You are also associated with many social endeavors, like Shabana Azmi’s Mijwan, Cancer Patients Aids Association, and many more. Please tell us a little about them.

The Mijwan Welfare Society in collaboration with Shabana Azmi and Namrata Goel is a cause very close to my heart. Through this, we try to empower women by teaching them the craft of chikankari and then enhancing their creations and making them a part of our signature collection.

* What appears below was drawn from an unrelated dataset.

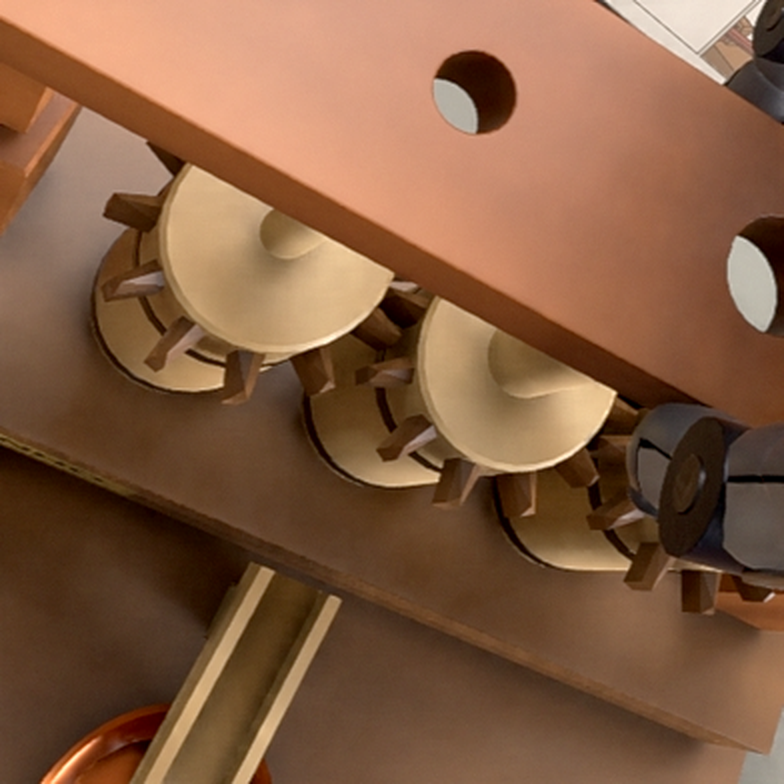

I feel humbled and happy that I am able to contribute to these women’s lives in a way that gives them the independence and the knowledge they deserve.

From Hollywood, who would you love to dress?

From the new generation, it’s Zendaya, and the classic and iconic Meryl Streep.

What are the most significant changes your label has gone through over time?

Lots of prints, metallics, and hand-painted ensembles, are some add ons this year.

NFT is the buzzword this year. How do you think it will impact fashion?

Pandemic made people be by themselves at home and led them to explore an already existing digital avenue like NFT. They were just mere buzzwords that have now turned into digital assets. The past two years ushered in dramatic changes in expectations in how consumers interact with art and add new layers to collectibles/luxury purchases. NFT, with the blockchain that underpins it, have evolved into a whole new institution. The concept is borderless; imagine concert tickets, artist payments, property in the form of NFT! Everyone’s going to own multiple of them; it’s already becoming a crucial component of picking up projects. Not just art, even the invoices of your art could be NFT soon. The space is perfect for getting Indian craft and technology under one unit. We’re just testing the waters right now and can’t wait to explore its horizons.

Rapid Fire

If not a designer, what would you have been?

Director.

According to you, what traditional pieces should one have in one’s wardrobe?

Invest in timeless lehengas, kurtas, bandhgalas, metallic sarees and printed staples.

Your favorite line from your launches till date?

All actually, each collection is unique.

Your biggest achievement?

Yet to come.

Your biggest regret?

Maybe not having a formal education in fashion designing.

You are scared of?

Waking up one morning and not being able to go to work.